4. The effect of miR-146b In on SIRT1 mRNA expression in differentiated 3T3-L1 cells. Expression of SIRT1 mRNA was calculated relative to MOCK (n = 3). Values are means ± SD. *p < 0.05 versus miR In CTL.

5. The effect of miR-146b In on expression of SIRT1 protein in differentiated 3T3-L1 cells.

6. 3T3-L1 cells were transfected with wild-type or mutant SIRT1 3′-UTR luciferase constructs and with miR-146b Ac, Ac CTL, miR-146b In or In CTL as indicated (n = 5). Values are means ± SD. *p < 0.05 versus miR Ac CTL. #p < 0.05 versus miR In CTL.

Figure 3. Downregulation of SIRT1 is required for the adipogenic effect of miR-146b

1. Preadipocytes transduced with Lenti-sh NC- or Lenti-sh SIRT1were transfected with miR-146b In or miR In CTL. Cells were stimulated to differentiate after 2 d. Differentiated cells were stained with Oil red O.

2. Intracellular lipid accumulation was stained with Oil red O and quantitated by spectrophotometric measurement (n = 3). Values are means ± SD. *p < 0.05 versus miR In CTL.

3. The effect of EX-527 on the anti-adipogenic activity of miR-146b In. Cells were pretreated with 10 µM EX-527 for 6 h and then switched to differentiation medium containing 10 µM EX-527. Cells were stained with Oil red O on day 8 of differentiation.

4. The effect of EX-527 on SIRT1 expression in the experiment described in (B).
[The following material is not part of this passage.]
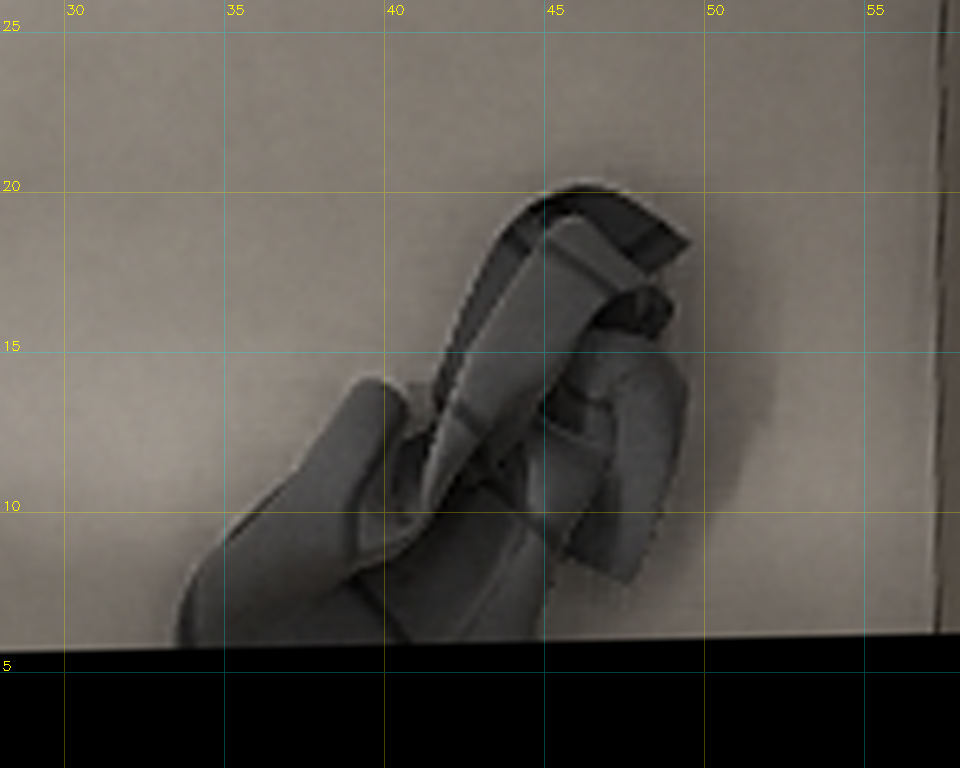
SIRT1 mRNA expression levels were measured by qRT-PCR (n = 3). Values are means ± SD. *p < 0.05 versus miR In CTL.

5. After 2 d of transfection with miR-146b Ac or miR-Ac CTL, 3T3-L1 cells were maintained in growth medium for 8 d in the presence of 5 µM SA-3. Cells were then stained with Oil red O.

6. The effect of SA-3 on SIRT1 protein expression in the experiment described in (D). Western blot analysis was performed for SIRT1 in total protein extracts.
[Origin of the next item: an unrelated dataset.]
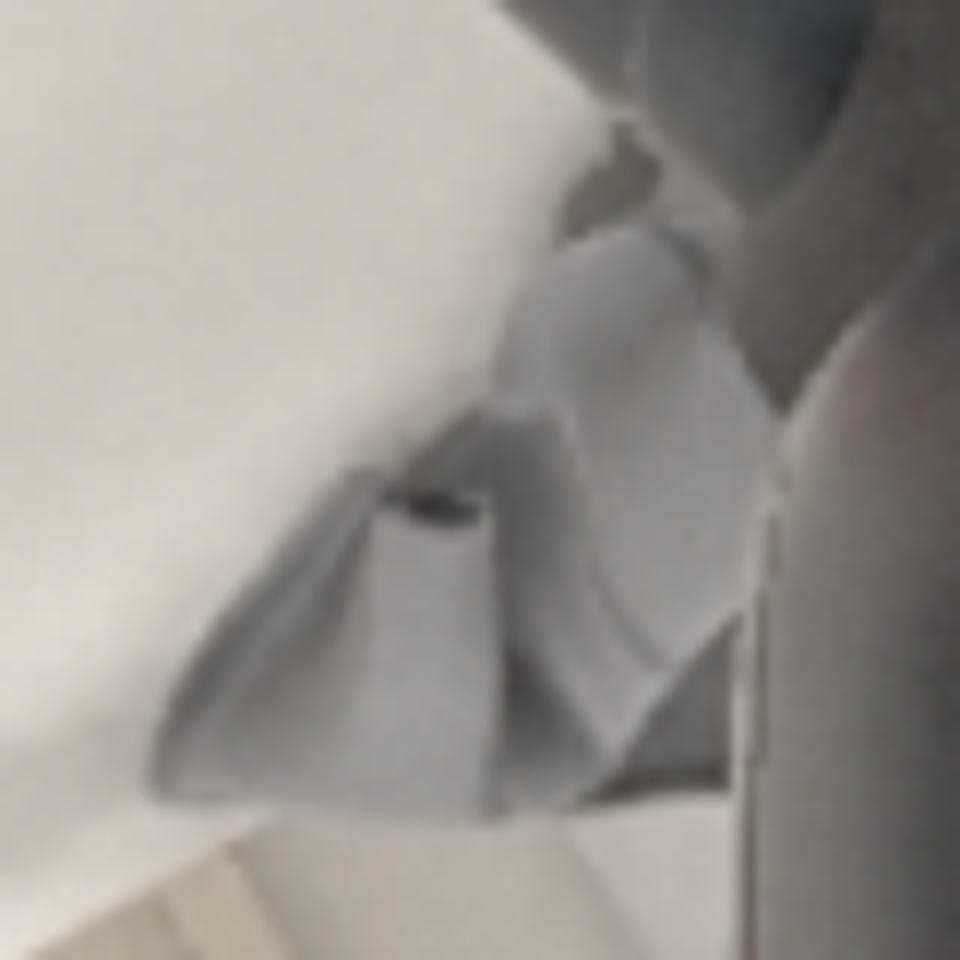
Figure 4. miR-146b/SIRT1 pathway controls the deacetylation of FOXO1

1. The effect of miR-146b Ac on acetylation of FOXO1 in undifferentiated 3T3-L1 cells. Total and acetylated FOXO1 (Ac-FOXO1) was detected by Western blotting.
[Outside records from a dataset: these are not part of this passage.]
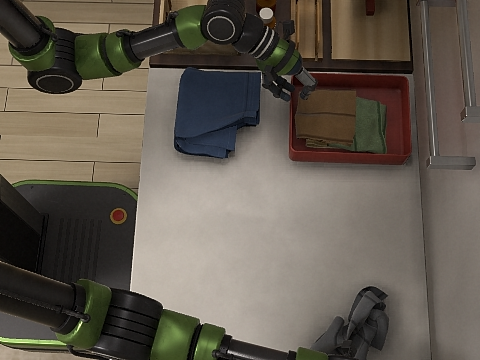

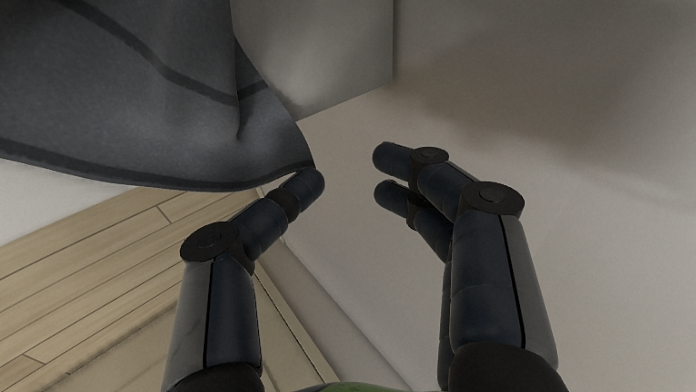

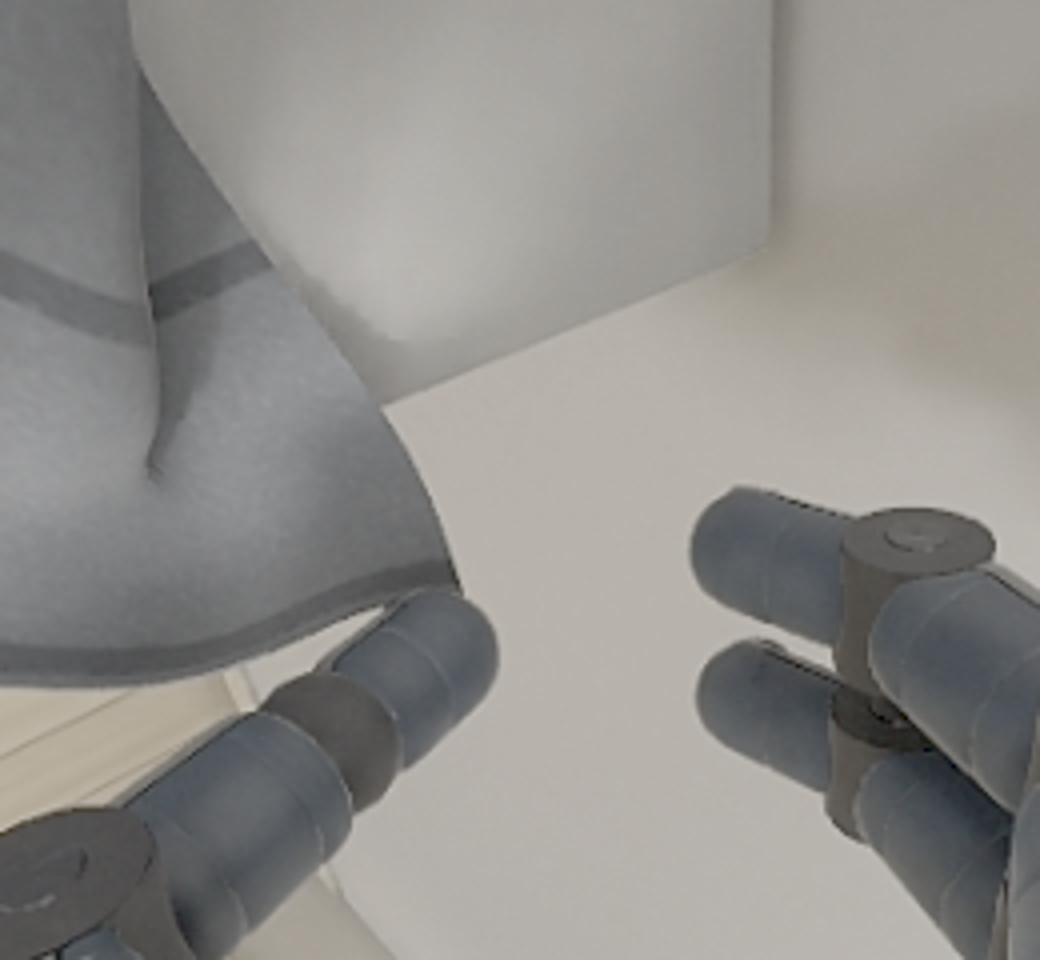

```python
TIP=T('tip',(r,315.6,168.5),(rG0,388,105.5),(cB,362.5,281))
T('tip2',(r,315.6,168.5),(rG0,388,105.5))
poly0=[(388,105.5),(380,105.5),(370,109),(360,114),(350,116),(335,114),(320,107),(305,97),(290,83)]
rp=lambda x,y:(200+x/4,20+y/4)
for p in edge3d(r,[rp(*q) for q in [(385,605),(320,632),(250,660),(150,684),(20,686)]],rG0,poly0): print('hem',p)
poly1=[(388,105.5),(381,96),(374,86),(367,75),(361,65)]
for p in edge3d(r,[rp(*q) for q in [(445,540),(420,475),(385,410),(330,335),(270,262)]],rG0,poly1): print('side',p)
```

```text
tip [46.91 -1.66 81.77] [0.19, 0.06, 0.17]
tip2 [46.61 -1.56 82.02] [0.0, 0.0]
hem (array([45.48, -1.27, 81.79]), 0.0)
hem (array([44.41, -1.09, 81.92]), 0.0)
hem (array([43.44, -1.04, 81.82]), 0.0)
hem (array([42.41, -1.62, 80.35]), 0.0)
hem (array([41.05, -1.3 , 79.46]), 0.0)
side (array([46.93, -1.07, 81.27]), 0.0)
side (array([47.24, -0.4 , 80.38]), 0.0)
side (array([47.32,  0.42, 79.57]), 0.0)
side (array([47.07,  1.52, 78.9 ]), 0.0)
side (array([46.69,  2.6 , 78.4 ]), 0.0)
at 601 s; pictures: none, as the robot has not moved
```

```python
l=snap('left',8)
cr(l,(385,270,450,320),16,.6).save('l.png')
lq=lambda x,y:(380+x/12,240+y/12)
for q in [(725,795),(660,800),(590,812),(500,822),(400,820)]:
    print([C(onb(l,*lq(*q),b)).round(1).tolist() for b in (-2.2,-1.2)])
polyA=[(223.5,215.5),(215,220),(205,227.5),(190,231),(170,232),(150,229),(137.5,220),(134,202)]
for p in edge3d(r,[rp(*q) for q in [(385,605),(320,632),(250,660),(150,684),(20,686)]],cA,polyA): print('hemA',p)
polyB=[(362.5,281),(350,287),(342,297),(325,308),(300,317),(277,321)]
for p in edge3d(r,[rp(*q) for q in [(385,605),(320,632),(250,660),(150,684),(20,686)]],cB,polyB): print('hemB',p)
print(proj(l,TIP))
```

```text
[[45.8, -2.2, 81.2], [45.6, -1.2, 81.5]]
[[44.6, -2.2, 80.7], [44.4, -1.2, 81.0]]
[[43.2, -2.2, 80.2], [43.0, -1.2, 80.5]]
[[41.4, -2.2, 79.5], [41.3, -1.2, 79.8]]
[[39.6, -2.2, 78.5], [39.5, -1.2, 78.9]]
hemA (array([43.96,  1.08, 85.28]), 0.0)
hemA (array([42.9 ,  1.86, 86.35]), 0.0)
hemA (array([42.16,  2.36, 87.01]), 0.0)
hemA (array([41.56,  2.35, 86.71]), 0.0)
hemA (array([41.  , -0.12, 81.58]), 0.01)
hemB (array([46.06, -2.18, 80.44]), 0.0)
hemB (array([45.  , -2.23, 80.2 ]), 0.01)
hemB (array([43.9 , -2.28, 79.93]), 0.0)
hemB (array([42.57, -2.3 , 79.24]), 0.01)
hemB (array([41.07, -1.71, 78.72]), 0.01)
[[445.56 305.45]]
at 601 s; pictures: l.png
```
2. Ac-FOXO1/FOXO1 ratio was based on densitometric quantifications of Ac-FOXO1 and total FOXO1 levels on Western blots (n = 3). *p < 0.05 versus miR Ac CTL.

3. The effect of miR-146b In on acetylation of FOXO1 in differentiated 3T3-L1 cells. Total and Ac-FOXO1 was detected by Western blotting.

4. Ac-FOXO1/FOXO1 ratio was based on densitometric quantifications of Ac-FOXO1 and total FOXO1 levels on Western blots (n = 3). *p < 0.05 versus miR In CTL.

Figure 5. Silencing of miR-146b ameliorates obesity through upregulation of SIRT1

1. Knockdown of miR-146b by LNA-miR-146b antagomir (LNA-miR-146b) and the subsequent increase in SIRT1 expression were confirmed through qRT-PCR analysis in the epididymal fat tissue of obese C57BL/6J mice. Mice were intraperitoneally injected with 25 mg/kg/d LNA-miR-146b or LNA-scramble for 3 consecutive days and sacrificed 72 h after the last injection (n = 5). Values are means ± SEM. *p < 0.05 versus LNA-scramble.

2. The effect of miR-146b knockdown by LNA-miR-146b on FOXO1 acetylation. Total and Ac-FOXO1 was detected by Western blotting.

3. Knockdown of miR-146b by LNA-miR-146b induced weight loss in mice. Body weight was measured 72 h after the last injection (n = 5). Values are means ± SEM. ns, not significant; *p < 0.05, **p < 0.01.

4. Knockdown of miR-146b by LNA-miR-146b reduced visceral fat volume. CT images were acquired from anaesthetized mice and analysed to calculate visceral fat mass (n = 5). Values are means ± SEM. ns, not significant; *p < 0.05, **p < 0.01.

5. Knockdown of miR-146b by LNA-miR-146b induced hypotrophy of white adipose tissues. Perirenal fat fads were stained with H&E (left), and the mean sizes of adipocytes were calculated (right) (n = 5). Scale bar = 100 µm. Values are means ± SEM. *p < 0.05 versus LNA-scramble.

6. Western blot analysis on adipogenesis-related markers of white adipose tissue from LNA-146b-injected mice. Expressions of C/EBPα, PPARγ, fatty acid synthase and AP2 of perirenal fat tissues were measured. β-actin was used as a loading control.

Figure 6. Schematic representation of the pro-adipogenic effect of miR-146b

Adipogenic stimuli induce expression of miR-146b. Increased miR-146b binds directly to SIRT1 and downregulates SIRT1 expression. SIRT1 downregulation reduces deacetylation of FOXO1. As a result, FOXO1-mediated inhibition of PPARγ transcription is diminished and adipocyte differentiation is stimulated.